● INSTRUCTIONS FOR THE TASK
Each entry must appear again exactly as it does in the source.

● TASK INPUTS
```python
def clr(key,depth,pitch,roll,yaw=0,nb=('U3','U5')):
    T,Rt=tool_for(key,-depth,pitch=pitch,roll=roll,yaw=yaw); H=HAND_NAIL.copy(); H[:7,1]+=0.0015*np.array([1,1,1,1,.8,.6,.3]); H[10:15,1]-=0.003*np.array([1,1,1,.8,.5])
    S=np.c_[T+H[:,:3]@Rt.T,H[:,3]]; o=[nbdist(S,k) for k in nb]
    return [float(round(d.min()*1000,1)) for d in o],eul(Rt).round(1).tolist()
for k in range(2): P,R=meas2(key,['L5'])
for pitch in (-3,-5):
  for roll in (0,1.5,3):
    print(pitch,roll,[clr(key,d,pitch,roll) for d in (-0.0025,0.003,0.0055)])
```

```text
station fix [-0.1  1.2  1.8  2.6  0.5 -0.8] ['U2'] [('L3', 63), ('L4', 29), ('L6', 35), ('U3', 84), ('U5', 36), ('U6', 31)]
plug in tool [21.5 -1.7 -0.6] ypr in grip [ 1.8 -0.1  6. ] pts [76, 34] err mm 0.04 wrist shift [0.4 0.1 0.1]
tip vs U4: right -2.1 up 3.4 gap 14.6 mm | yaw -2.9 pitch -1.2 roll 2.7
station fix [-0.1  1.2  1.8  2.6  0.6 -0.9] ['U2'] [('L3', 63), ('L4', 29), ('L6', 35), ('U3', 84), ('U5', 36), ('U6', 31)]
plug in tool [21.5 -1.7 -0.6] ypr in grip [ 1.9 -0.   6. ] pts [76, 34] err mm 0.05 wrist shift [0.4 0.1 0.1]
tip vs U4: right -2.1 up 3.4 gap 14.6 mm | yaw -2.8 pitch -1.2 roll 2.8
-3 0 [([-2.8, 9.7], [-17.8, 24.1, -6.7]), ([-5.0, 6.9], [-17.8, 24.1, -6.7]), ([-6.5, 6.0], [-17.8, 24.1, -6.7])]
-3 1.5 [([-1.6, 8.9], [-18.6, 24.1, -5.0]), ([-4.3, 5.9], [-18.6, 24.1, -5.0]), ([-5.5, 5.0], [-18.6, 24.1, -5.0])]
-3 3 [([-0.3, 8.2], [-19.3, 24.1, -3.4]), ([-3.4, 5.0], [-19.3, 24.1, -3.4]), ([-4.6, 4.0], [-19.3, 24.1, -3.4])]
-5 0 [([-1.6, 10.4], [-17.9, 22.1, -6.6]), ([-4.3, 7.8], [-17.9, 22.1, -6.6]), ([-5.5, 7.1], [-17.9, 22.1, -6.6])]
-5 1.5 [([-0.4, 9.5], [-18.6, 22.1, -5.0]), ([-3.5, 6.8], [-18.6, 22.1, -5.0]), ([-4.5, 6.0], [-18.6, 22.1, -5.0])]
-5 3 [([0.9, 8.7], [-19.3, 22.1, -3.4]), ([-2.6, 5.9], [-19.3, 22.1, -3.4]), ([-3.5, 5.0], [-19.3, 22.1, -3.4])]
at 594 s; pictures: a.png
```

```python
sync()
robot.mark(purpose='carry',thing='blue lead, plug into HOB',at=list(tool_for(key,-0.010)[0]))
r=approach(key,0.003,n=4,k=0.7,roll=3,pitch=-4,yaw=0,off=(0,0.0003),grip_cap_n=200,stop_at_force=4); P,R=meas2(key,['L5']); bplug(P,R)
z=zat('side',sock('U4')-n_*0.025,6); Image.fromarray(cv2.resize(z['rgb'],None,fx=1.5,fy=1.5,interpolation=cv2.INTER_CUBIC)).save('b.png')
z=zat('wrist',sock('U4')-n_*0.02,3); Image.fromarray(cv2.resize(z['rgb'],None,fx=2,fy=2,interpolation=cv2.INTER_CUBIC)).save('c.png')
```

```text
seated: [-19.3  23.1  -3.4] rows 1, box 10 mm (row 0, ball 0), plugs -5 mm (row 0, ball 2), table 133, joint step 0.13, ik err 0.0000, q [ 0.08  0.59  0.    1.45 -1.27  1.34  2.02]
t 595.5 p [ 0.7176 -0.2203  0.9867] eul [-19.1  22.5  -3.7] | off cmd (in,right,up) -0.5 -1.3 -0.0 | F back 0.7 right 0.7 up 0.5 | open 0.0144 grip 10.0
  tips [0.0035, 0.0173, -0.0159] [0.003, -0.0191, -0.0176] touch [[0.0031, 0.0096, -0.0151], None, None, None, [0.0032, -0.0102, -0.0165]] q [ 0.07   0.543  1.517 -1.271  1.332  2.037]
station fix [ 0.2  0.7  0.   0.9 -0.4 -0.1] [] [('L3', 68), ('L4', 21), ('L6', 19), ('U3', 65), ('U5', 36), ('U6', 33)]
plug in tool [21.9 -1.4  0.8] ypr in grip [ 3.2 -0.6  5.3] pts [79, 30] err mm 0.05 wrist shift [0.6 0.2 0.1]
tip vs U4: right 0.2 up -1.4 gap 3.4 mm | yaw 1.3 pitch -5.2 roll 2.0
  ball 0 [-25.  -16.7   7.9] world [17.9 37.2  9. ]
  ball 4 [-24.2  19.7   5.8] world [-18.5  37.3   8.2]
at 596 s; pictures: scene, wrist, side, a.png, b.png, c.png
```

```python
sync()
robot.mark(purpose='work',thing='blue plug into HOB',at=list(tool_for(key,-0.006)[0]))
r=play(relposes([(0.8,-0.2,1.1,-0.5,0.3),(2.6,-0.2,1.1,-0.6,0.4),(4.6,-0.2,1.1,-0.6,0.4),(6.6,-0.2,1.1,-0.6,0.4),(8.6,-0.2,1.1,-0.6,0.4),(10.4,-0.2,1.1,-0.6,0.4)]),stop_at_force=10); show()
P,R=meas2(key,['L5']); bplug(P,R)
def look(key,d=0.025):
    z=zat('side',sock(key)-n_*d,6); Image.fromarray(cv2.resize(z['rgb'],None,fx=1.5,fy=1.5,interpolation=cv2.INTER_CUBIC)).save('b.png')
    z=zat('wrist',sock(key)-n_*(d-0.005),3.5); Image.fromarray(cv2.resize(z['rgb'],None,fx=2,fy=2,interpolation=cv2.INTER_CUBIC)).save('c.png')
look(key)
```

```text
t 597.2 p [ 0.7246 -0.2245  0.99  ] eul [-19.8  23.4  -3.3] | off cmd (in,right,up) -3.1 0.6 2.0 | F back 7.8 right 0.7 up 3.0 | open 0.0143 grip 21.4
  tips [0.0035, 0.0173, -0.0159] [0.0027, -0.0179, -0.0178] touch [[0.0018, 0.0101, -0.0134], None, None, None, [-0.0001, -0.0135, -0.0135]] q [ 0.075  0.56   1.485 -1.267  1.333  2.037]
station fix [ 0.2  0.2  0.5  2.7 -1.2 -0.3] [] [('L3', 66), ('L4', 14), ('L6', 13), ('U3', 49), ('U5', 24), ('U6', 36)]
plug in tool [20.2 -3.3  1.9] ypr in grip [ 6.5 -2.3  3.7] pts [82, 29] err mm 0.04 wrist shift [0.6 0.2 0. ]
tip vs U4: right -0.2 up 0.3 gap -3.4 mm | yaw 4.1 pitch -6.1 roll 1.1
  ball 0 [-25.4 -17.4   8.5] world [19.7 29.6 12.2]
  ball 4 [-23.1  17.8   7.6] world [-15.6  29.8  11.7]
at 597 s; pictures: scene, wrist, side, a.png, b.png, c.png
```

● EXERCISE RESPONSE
```python
def clr(key,depth,pitch,roll,yaw=0,nb=('U3','U5')):
    T,Rt=tool_for(key,-depth,pitch=pitch,roll=roll,yaw=yaw); H=HAND_NAIL.copy(); H[:7,1]+=0.0015*np.array([1,1,1,1,.8,.6,.3]); H[10:15,1]-=0.003*np.array([1,1,1,.8,.5])
    S=np.c_[T+H[:,:3]@Rt.T,H[:,3]]; o=[nbdist(S,k) for k in nb]
    return [float(round(d.min()*1000,1)) for d in o],eul(Rt).round(1).tolist()
for k in range(2): P,R=meas2(key,['L5'])
for pitch in (-3,-5):
  for roll in (0,1.5,3):
    print(pitch,roll,[clr(key,d,pitch,roll) for d in (-0.0025,0.003,0.0055)])
```

```text
station fix [-0.1  1.2  1.8  2.6  0.5 -0.8] ['U2'] [('L3', 63), ('L4', 29), ('L6', 35), ('U3', 84), ('U5', 36), ('U6', 31)]
plug in tool [21.5 -1.7 -0.6] ypr in grip [ 1.8 -0.1  6. ] pts [76, 34] err mm 0.04 wrist shift [0.4 0.1 0.1]
tip vs U4: right -2.1 up 3.4 gap 14.6 mm | yaw -2.9 pitch -1.2 roll 2.7
station fix [-0.1  1.2  1.8  2.6  0.6 -0.9] ['U2'] [('L3', 63), ('L4', 29), ('L6', 35), ('U3', 84), ('U5', 36), ('U6', 31)]
plug in tool [21.5 -1.7 -0.6] ypr in grip [ 1.9 -0.   6. ] pts [76, 34] err mm 0.05 wrist shift [0.4 0.1 0.1]
tip vs U4: right -2.1 up 3.4 gap 14.6 mm | yaw -2.8 pitch -1.2 roll 2.8
-3 0 [([-2.8, 9.7], [-17.8, 24.1, -6.7]), ([-5.0, 6.9], [-17.8, 24.1, -6.7]), ([-6.5, 6.0], [-17.8, 24.1, -6.7])]
-3 1.5 [([-1.6, 8.9], [-18.6, 24.1, -5.0]), ([-4.3, 5.9], [-18.6, 24.1, -5.0]), ([-5.5, 5.0], [-18.6, 24.1, -5.0])]
-3 3 [([-0.3, 8.2], [-19.3, 24.1, -3.4]), ([-3.4, 5.0], [-19.3, 24.1, -3.4]), ([-4.6, 4.0], [-19.3, 24.1, -3.4])]
-5 0 [([-1.6, 10.4], [-17.9, 22.1, -6.6]), ([-4.3, 7.8], [-17.9, 22.1, -6.6]), ([-5.5, 7.1], [-17.9, 22.1, -6.6])]
-5 1.5 [([-0.4, 9.5], [-18.6, 22.1, -5.0]), ([-3.5, 6.8], [-18.6, 22.1, -5.0]), ([-4.5, 6.0], [-18.6, 22.1, -5.0])]
-5 3 [([0.9, 8.7], [-19.3, 22.1, -3.4]), ([-2.6, 5.9], [-19.3, 22.1, -3.4]), ([-3.5, 5.0], [-19.3, 22.1, -3.4])]
at 594 s; pictures: a.png
```

```python
sync()
robot.mark(purpose='carry',thing='blue lead, plug into HOB',at=list(tool_for(key,-0.010)[0]))
r=approach(key,0.003,n=4,k=0.7,roll=3,pitch=-4,yaw=0,off=(0,0.0003),grip_cap_n=200,stop_at_force=4); P,R=meas2(key,['L5']); bplug(P,R)
z=zat('side',sock('U4')-n_*0.025,6); Image.fromarray(cv2.resize(z['rgb'],None,fx=1.5,fy=1.5,interpolation=cv2.INTER_CUBIC)).save('b.png')
z=zat('wrist',sock('U4')-n_*0.02,3); Image.fromarray(cv2.resize(z['rgb'],None,fx=2,fy=2,interpolation=cv2.INTER_CUBIC)).save('c.png')
```

```text
seated: [-19.3  23.1  -3.4] rows 1, box 10 mm (row 0, ball 0), plugs -5 mm (row 0, ball 2), table 133, joint step 0.13, ik err 0.0000, q [ 0.08  0.59  0.    1.45 -1.27  1.34  2.02]
t 595.5 p [ 0.7176 -0.2203  0.9867] eul [-19.1  22.5  -3.7] | off cmd (in,right,up) -0.5 -1.3 -0.0 | F back 0.7 right 0.7 up 0.5 | open 0.0144 grip 10.0
  tips [0.0035, 0.0173, -0.0159] [0.003, -0.0191, -0.0176] touch [[0.0031, 0.0096, -0.0151], None, None, None, [0.0032, -0.0102, -0.0165]] q [ 0.07   0.543  1.517 -1.271  1.332  2.037]
station fix [ 0.2  0.7  0.   0.9 -0.4 -0.1] [] [('L3', 68), ('L4', 21), ('L6', 19), ('U3', 65), ('U5', 36), ('U6', 33)]
plug in tool [21.9 -1.4  0.8] ypr in grip [ 3.2 -0.6  5.3] pts [79, 30] err mm 0.05 wrist shift [0.6 0.2 0.1]
tip vs U4: right 0.2 up -1.4 gap 3.4 mm | yaw 1.3 pitch -5.2 roll 2.0
  ball 0 [-25.  -16.7   7.9] world [17.9 37.2  9. ]
  ball 4 [-24.2  19.7   5.8] world [-18.5  37.3   8.2]
at 596 s; pictures: scene, wrist, side, a.png, b.png, c.png
```

```python
sync()
robot.mark(purpose='work',thing='blue plug into HOB',at=list(tool_for(key,-0.006)[0]))
r=play(relposes([(0.8,-0.2,1.1,-0.5,0.3),(2.6,-0.2,1.1,-0.6,0.4),(4.6,-0.2,1.1,-0.6,0.4),(6.6,-0.2,1.1,-0.6,0.4),(8.6,-0.2,1.1,-0.6,0.4),(10.4,-0.2,1.1,-0.6,0.4)]),stop_at_force=10); show()
P,R=meas2(key,['L5']); bplug(P,R)
def look(key,d=0.025):
    z=zat('side',sock(key)-n_*d,6); Image.fromarray(cv2.resize(z['rgb'],None,fx=1.5,fy=1.5,interpolation=cv2.INTER_CUBIC)).save('b.png')
    z=zat('wrist',sock(key)-n_*(d-0.005),3.5); Image.fromarray(cv2.resize(z['rgb'],None,fx=2,fy=2,interpolation=cv2.INTER_CUBIC)).save('c.png')
look(key)
```

```text
t 597.2 p [ 0.7246 -0.2245  0.99  ] eul [-19.8  23.4  -3.3] | off cmd (in,right,up) -3.1 0.6 2.0 | F back 7.8 right 0.7 up 3.0 | open 0.0143 grip 21.4
  tips [0.0035, 0.0173, -0.0159] [0.0027, -0.0179, -0.0178] touch [[0.0018, 0.0101, -0.0134], None, None, None, [-0.0001, -0.0135, -0.0135]] q [ 0.075  0.56   1.485 -1.267  1.333  2.037]
station fix [ 0.2  0.2  0.5  2.7 -1.2 -0.3] [] [('L3', 66), ('L4', 14), ('L6', 13), ('U3', 49), ('U5', 24), ('U6', 36)]
plug in tool [20.2 -3.3  1.9] ypr in grip [ 6.5 -2.3  3.7] pts [82, 29] err mm 0.04 wrist shift [0.6 0.2 0. ]
tip vs U4: right -0.2 up 0.3 gap -3.4 mm | yaw 4.1 pitch -6.1 roll 1.1
  ball 0 [-25.4 -17.4   8.5] world [19.7 29.6 12.2]
  ball 4 [-23.1  17.8   7.6] world [-15.6  29.8  11.7]
at 597 s; pictures: scene, wrist, side, a.png, b.png, c.png
```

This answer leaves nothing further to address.